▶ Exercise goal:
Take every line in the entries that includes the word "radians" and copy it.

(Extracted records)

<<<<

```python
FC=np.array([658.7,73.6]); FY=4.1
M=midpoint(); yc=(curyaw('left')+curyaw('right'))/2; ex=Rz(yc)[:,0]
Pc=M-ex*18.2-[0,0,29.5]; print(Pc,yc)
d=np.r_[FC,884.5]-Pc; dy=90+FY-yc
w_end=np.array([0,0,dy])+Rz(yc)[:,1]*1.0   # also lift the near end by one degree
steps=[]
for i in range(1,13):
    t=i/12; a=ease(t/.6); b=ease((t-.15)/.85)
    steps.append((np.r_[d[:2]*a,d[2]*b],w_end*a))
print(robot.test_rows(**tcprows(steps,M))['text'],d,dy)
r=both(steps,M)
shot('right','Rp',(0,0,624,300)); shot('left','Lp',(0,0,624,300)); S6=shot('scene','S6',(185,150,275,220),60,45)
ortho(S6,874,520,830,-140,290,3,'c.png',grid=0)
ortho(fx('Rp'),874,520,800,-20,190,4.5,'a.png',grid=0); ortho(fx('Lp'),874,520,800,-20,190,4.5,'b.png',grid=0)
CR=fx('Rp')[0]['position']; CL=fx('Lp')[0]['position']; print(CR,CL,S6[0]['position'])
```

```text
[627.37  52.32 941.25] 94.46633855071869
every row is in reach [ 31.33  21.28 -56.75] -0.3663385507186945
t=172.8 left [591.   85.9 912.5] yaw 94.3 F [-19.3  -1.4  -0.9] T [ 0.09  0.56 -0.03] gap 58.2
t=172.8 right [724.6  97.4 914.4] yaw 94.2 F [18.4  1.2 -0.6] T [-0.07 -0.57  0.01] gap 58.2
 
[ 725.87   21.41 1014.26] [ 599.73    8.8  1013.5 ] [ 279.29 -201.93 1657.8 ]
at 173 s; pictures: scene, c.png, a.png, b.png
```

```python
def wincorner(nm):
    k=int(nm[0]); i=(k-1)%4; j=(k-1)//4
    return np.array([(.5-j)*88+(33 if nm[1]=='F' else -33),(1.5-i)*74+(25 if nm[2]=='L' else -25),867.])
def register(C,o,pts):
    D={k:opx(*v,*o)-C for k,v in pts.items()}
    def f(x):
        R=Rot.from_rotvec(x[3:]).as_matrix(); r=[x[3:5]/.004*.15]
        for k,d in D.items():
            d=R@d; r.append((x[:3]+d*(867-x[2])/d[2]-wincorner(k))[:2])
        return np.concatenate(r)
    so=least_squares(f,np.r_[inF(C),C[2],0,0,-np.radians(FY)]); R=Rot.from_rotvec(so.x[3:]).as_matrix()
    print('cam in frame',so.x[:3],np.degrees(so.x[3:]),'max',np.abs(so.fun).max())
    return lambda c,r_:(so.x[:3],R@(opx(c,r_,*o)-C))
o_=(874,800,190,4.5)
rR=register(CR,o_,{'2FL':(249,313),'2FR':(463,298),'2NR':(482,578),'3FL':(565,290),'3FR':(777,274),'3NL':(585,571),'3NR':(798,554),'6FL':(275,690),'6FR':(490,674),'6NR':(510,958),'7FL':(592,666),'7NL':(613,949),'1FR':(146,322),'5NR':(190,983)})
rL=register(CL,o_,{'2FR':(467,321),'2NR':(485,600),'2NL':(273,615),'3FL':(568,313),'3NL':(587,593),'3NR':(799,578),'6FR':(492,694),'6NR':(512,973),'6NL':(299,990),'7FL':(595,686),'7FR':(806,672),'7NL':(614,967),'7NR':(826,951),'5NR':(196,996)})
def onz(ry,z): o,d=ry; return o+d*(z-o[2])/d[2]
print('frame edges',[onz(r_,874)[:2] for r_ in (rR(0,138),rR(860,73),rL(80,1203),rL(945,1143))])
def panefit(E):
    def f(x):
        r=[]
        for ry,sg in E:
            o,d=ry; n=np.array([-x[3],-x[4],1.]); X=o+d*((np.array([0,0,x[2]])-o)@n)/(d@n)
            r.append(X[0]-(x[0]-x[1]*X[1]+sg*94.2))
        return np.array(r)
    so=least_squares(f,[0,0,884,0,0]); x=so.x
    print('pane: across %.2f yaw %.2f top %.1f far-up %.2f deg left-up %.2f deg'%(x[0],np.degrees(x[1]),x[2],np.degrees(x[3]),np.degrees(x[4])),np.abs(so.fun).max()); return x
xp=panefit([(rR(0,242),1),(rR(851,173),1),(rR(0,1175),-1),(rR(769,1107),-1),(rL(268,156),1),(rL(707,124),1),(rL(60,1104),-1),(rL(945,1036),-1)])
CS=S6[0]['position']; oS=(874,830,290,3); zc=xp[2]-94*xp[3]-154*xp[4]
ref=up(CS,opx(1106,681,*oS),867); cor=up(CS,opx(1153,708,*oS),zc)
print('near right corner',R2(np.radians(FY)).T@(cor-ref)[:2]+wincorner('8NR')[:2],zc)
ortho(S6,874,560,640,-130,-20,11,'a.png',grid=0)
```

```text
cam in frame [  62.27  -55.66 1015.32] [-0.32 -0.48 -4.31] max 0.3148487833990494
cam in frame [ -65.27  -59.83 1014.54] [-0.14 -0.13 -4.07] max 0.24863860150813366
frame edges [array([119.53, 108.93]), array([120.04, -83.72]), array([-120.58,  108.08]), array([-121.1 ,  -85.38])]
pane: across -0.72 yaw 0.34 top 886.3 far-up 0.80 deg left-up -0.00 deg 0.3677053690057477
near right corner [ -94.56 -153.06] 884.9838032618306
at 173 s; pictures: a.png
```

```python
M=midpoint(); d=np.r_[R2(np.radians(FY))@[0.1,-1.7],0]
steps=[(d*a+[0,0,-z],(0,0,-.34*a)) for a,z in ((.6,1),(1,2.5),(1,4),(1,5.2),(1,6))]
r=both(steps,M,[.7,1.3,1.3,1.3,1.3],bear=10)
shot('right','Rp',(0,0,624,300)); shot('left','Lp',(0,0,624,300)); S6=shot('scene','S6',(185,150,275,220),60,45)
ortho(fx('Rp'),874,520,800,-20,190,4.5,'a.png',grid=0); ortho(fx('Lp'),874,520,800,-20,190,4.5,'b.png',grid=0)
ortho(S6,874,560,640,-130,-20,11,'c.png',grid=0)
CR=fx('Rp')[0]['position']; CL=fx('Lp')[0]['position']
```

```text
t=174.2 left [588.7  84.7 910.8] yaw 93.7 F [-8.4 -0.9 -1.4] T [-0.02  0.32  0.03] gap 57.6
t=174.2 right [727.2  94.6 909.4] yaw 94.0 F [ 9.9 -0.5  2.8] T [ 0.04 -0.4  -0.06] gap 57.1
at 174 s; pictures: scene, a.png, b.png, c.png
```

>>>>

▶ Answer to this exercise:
    so=least_squares(f,np.r_[inF(C),C[2],0,0,-np.radians(FY)]); R=Rot.from_rotvec(so.x[3:]).as_matrix()
print('near right corner',R2(np.radians(FY)).T@(cor-ref)[:2]+wincorner('8NR')[:2],zc)
M=midpoint(); d=np.r_[R2(np.radians(FY))@[0.1,-1.7],0]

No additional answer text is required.